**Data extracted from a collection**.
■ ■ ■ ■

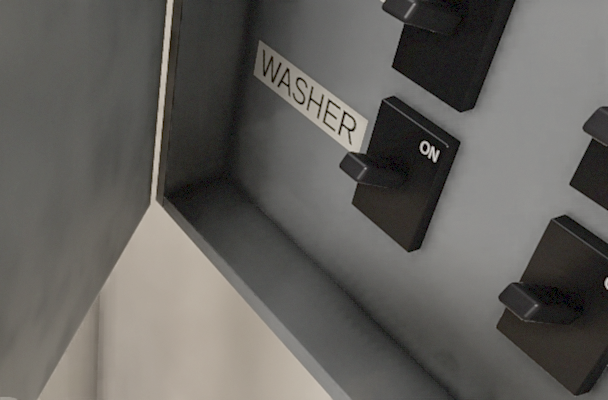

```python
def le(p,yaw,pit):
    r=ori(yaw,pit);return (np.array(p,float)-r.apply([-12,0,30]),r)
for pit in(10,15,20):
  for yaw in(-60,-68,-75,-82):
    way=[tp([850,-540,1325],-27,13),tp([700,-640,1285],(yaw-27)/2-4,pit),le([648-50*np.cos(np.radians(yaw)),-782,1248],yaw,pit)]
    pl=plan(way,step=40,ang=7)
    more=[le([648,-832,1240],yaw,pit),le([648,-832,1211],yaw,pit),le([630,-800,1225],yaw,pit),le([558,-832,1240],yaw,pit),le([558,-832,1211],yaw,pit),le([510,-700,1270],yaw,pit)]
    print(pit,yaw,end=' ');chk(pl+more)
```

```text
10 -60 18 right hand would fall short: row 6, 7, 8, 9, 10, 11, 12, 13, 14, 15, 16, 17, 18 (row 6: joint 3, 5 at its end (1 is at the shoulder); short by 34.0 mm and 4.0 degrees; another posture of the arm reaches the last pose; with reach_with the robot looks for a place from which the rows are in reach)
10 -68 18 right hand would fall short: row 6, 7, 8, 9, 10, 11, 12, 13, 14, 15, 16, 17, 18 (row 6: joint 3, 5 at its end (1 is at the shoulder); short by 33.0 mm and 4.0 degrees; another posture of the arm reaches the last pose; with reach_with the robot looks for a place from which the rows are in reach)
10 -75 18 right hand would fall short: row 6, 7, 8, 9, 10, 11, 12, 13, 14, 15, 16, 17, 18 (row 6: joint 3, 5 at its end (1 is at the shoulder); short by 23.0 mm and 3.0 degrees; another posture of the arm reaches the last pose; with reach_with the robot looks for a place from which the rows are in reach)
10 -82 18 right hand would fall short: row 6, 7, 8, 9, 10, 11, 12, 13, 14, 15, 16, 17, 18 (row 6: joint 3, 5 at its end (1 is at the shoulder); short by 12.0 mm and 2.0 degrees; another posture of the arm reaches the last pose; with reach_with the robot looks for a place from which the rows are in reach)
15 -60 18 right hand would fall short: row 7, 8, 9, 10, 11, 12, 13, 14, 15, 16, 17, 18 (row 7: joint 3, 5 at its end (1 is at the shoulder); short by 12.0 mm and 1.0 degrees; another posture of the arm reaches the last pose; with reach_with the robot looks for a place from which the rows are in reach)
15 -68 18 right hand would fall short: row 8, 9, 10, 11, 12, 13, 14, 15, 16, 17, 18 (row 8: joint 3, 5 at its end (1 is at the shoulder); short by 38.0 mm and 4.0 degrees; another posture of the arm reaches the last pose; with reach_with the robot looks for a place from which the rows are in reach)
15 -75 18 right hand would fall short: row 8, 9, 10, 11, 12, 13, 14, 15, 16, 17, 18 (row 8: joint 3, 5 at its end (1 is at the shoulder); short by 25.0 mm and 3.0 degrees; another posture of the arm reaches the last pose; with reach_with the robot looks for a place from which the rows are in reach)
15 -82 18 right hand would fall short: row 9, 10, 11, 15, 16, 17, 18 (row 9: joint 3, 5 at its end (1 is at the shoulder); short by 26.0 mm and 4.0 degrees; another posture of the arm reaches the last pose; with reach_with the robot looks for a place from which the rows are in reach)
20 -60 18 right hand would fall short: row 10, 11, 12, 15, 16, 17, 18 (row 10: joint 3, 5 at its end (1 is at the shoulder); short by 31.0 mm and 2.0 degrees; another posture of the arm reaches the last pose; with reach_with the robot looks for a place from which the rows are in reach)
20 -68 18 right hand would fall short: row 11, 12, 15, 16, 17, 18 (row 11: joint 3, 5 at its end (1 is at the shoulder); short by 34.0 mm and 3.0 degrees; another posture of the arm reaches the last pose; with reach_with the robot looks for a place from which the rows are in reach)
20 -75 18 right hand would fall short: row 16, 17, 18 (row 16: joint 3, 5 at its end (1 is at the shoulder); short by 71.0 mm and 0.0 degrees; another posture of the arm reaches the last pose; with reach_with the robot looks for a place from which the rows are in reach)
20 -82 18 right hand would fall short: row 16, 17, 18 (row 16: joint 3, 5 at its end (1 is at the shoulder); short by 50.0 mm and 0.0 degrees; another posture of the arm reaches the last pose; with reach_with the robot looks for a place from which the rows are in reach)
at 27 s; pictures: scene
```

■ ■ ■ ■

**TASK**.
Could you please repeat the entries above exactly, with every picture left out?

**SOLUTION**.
```python
def le(p,yaw,pit):
    r=ori(yaw,pit);return (np.array(p,float)-r.apply([-12,0,30]),r)
for pit in(10,15,20):
  for yaw in(-60,-68,-75,-82):
    way=[tp([850,-540,1325],-27,13),tp([700,-640,1285],(yaw-27)/2-4,pit),le([648-50*np.cos(np.radians(yaw)),-782,1248],yaw,pit)]
    pl=plan(way,step=40,ang=7)
    more=[le([648,-832,1240],yaw,pit),le([648,-832,1211],yaw,pit),le([630,-800,1225],yaw,pit),le([558,-832,1240],yaw,pit),le([558,-832,1211],yaw,pit),le([510,-700,1270],yaw,pit)]
    print(pit,yaw,end=' ');chk(pl+more)
```

```text
10 -60 18 right hand would fall short: row 6, 7, 8, 9, 10, 11, 12, 13, 14, 15, 16, 17, 18 (row 6: joint 3, 5 at its end (1 is at the shoulder); short by 34.0 mm and 4.0 degrees; another posture of the arm reaches the last pose; with reach_with the robot looks for a place from which the rows are in reach)
10 -68 18 right hand would fall short: row 6, 7, 8, 9, 10, 11, 12, 13, 14, 15, 16, 17, 18 (row 6: joint 3, 5 at its end (1 is at the shoulder); short by 33.0 mm and 4.0 degrees; another posture of the arm reaches the last pose; with reach_with the robot looks for a place from which the rows are in reach)
10 -75 18 right hand would fall short: row 6, 7, 8, 9, 10, 11, 12, 13, 14, 15, 16, 17, 18 (row 6: joint 3, 5 at its end (1 is at the shoulder); short by 23.0 mm and 3.0 degrees; another posture of the arm reaches the last pose; with reach_with the robot looks for a place from which the rows are in reach)
10 -82 18 right hand would fall short: row 6, 7, 8, 9, 10, 11, 12, 13, 14, 15, 16, 17, 18 (row 6: joint 3, 5 at its end (1 is at the shoulder); short by 12.0 mm and 2.0 degrees; another posture of the arm reaches the last pose; with reach_with the robot looks for a place from which the rows are in reach)
15 -60 18 right hand would fall short: row 7, 8, 9, 10, 11, 12, 13, 14, 15, 16, 17, 18 (row 7: joint 3, 5 at its end (1 is at the shoulder); short by 12.0 mm and 1.0 degrees; another posture of the arm reaches the last pose; with reach_with the robot looks for a place from which the rows are in reach)
15 -68 18 right hand would fall short: row 8, 9, 10, 11, 12, 13, 14, 15, 16, 17, 18 (row 8: joint 3, 5 at its end (1 is at the shoulder); short by 38.0 mm and 4.0 degrees; another posture of the arm reaches the last pose; with reach_with the robot looks for a place from which the rows are in reach)
15 -75 18 right hand would fall short: row 8, 9, 10, 11, 12, 13, 14, 15, 16, 17, 18 (row 8: joint 3, 5 at its end (1 is at the shoulder); short by 25.0 mm and 3.0 degrees; another posture of the arm reaches the last pose; with reach_with the robot looks for a place from which the rows are in reach)
15 -82 18 right hand would fall short: row 9, 10, 11, 15, 16, 17, 18 (row 9: joint 3, 5 at its end (1 is at the shoulder); short by 26.0 mm and 4.0 degrees; another posture of the arm reaches the last pose; with reach_with the robot looks for a place from which the rows are in reach)
20 -60 18 right hand would fall short: row 10, 11, 12, 15, 16, 17, 18 (row 10: joint 3, 5 at its end (1 is at the shoulder); short by 31.0 mm and 2.0 degrees; another posture of the arm reaches the last pose; with reach_with the robot looks for a place from which the rows are in reach)
20 -68 18 right hand would fall short: row 11, 12, 15, 16, 17, 18 (row 11: joint 3, 5 at its end (1 is at the shoulder); short by 34.0 mm and 3.0 degrees; another posture of the arm reaches the last pose; with reach_with the robot looks for a place from which the rows are in reach)
20 -75 18 right hand would fall short: row 16, 17, 18 (row 16: joint 3, 5 at its end (1 is at the shoulder); short by 71.0 mm and 0.0 degrees; another posture of the arm reaches the last pose; with reach_with the robot looks for a place from which the rows are in reach)
20 -82 18 right hand would fall short: row 16, 17, 18 (row 16: joint 3, 5 at its end (1 is at the shoulder); short by 50.0 mm and 0.0 degrees; another posture of the arm reaches the last pose; with reach_with the robot looks for a place from which the rows are in reach)
at 27 s; pictures: scene
```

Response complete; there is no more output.